Driven by increased retail spending, China has seen more significant growth than other major economies, thanks to the effective measures to put COVID-19 under control, according to experts.
China reported economic growth of 4.9 percent year-on-year in the third quarter, up from 3.2 percent in the second quarter. GDP growth reached 0.7 percent over the first three quarters, turning positive from negative 1.6 percent in the first half, according to the National Bureau of Statistics.
The strong economic data indicate that China is the first major economy in the world to resume growth at prepandemic levels, while economic activity in the United States, Europe and Japan has faltered.
“China has managed to get the pandemic much better under control than Europe and the US. As a result, the retail sector has been recovering much faster in China as consumers feel more secure to be in public spaces and in stores, compared to the countries which are still strongly impacted by the pandemic,” said Daniel Langer, CEO of brand strategy firm Equite and a professor of luxury strategy at Pepperdine University.
The luxury sector has been the driving force behind the retail recovery, he added.

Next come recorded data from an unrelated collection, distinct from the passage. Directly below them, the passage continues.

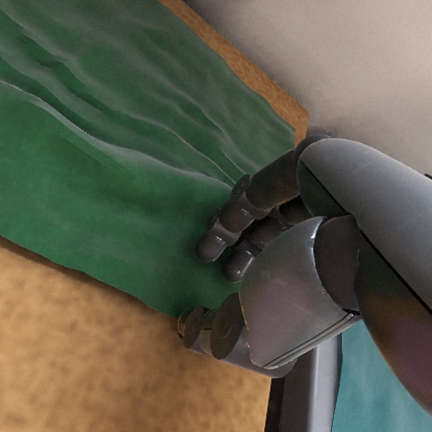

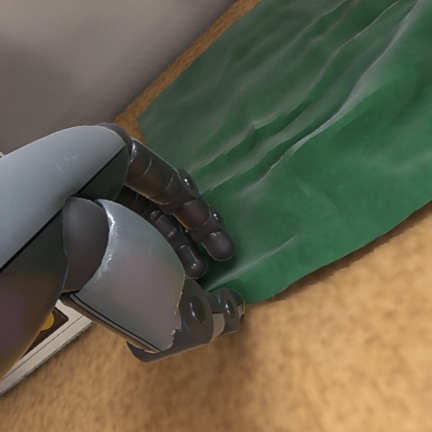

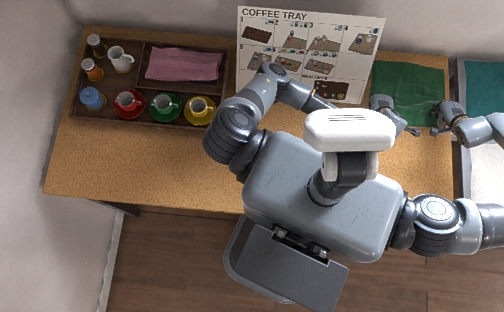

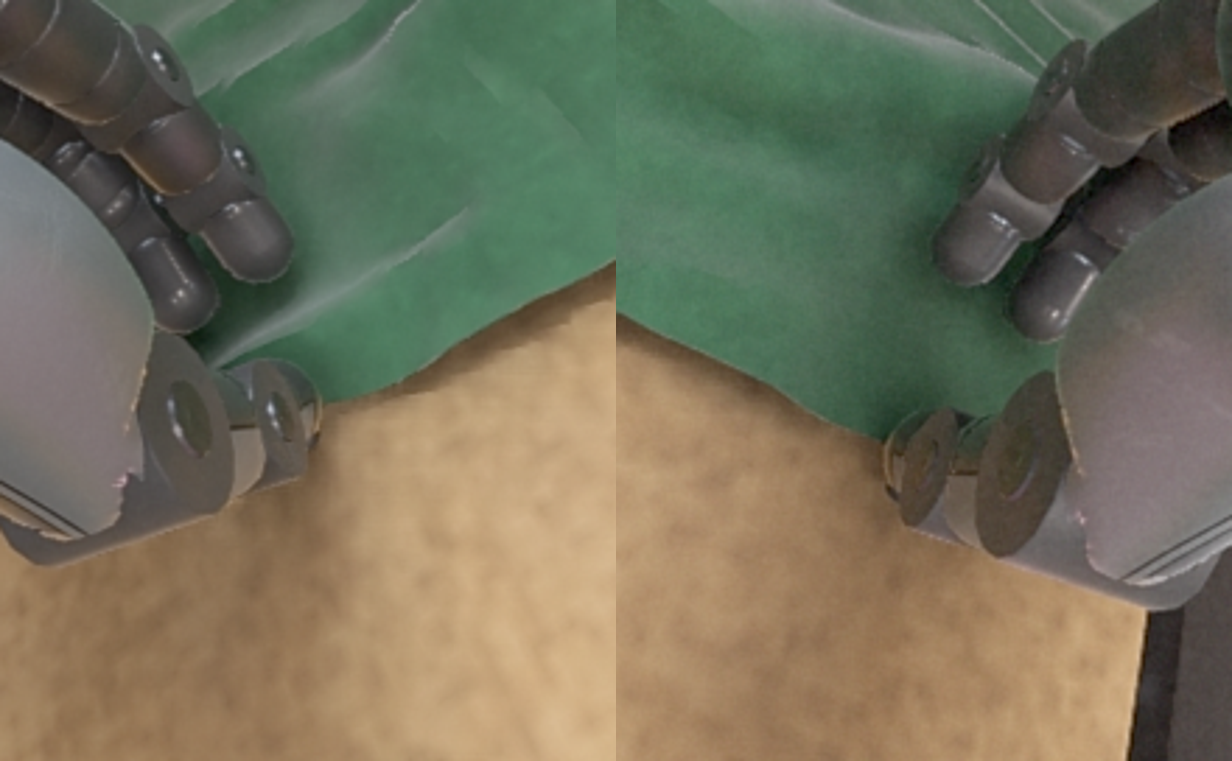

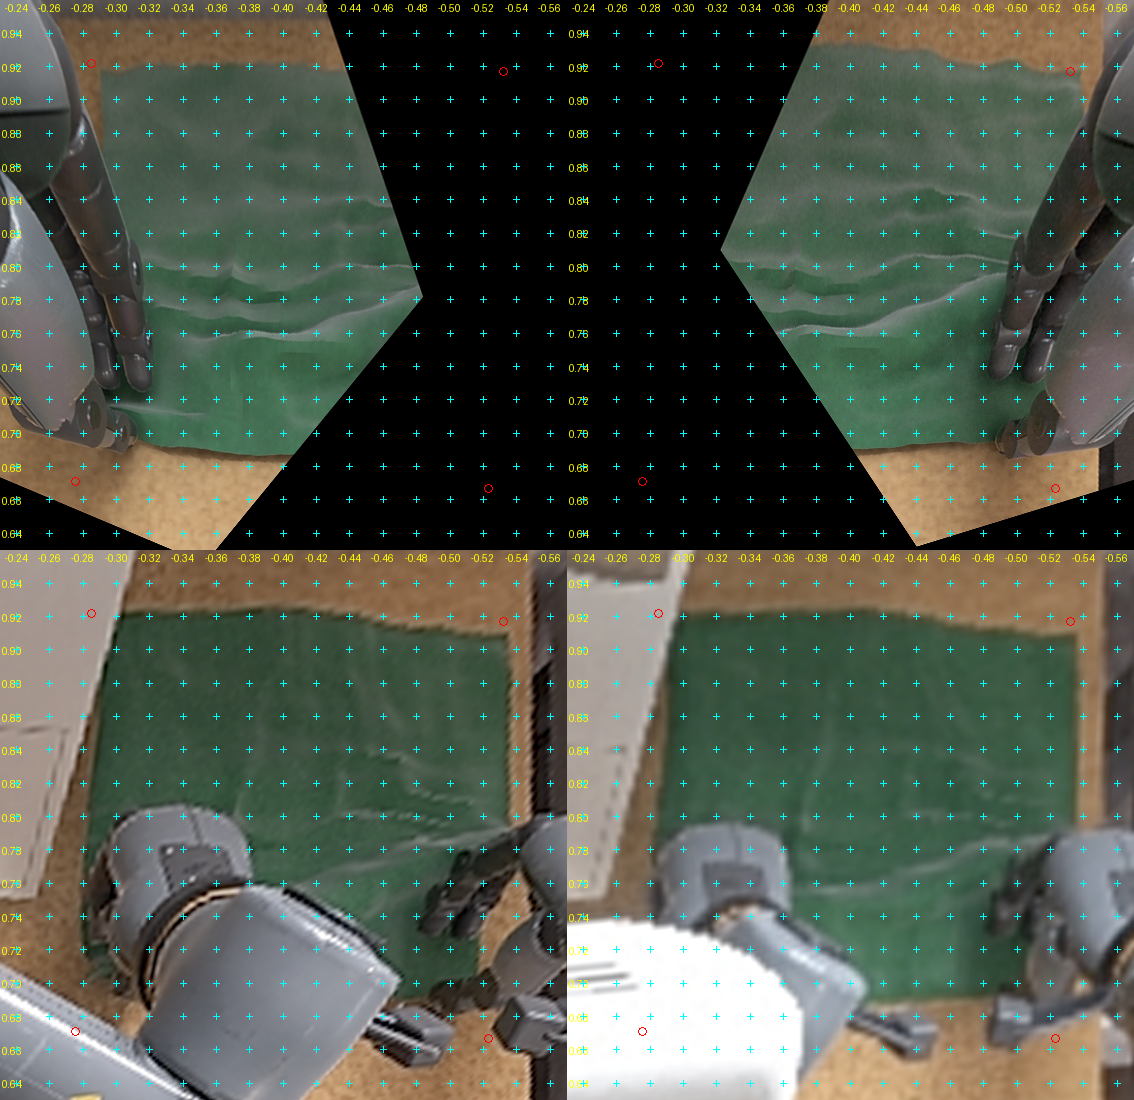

In China, consumer spending rebounded to pre-pandemic levels for the first time. Retail sales increased 3.3 percent year-on-year in September, sharply up from 0.5 percent in August, according to the NBS.
“The new pandemic wave in Europe and the US is a signal that the Western economies will be still hampered for months to come. To make matters worse, historically, the unemployment rate has been one of the economic indicators that recovers slowest,” said Langer. “The high unemployment rate in the US has the potential to hamper economic recovery far beyond 2021.”
The US Bureau of Labor Statistics reported the country’s unemployment rate at 7.9 percent in September, with 12.6 million people unemployed. The International Monetary Fund has forecast the US economy will shrink by 4.3 percent and China’s economy will grow at 1.8 percent this year.
Since the COVID-19 pandemic “has compounded challenges for brands”, companies need to focus on opportunities in China, “and go from defensive to offensive,” said Langer.
John Walsh, a retired professor of the University of Massachusetts Medical School, said: “China’s outstanding economic recovery is due indeed to the way it handled COVID-19. China’s effort stands out head and shoulders above every nation in North America and the EU.”
In contrast, the response of the US has been “a disgrace” and overall, there has been “a systemic failure “in the West, he said.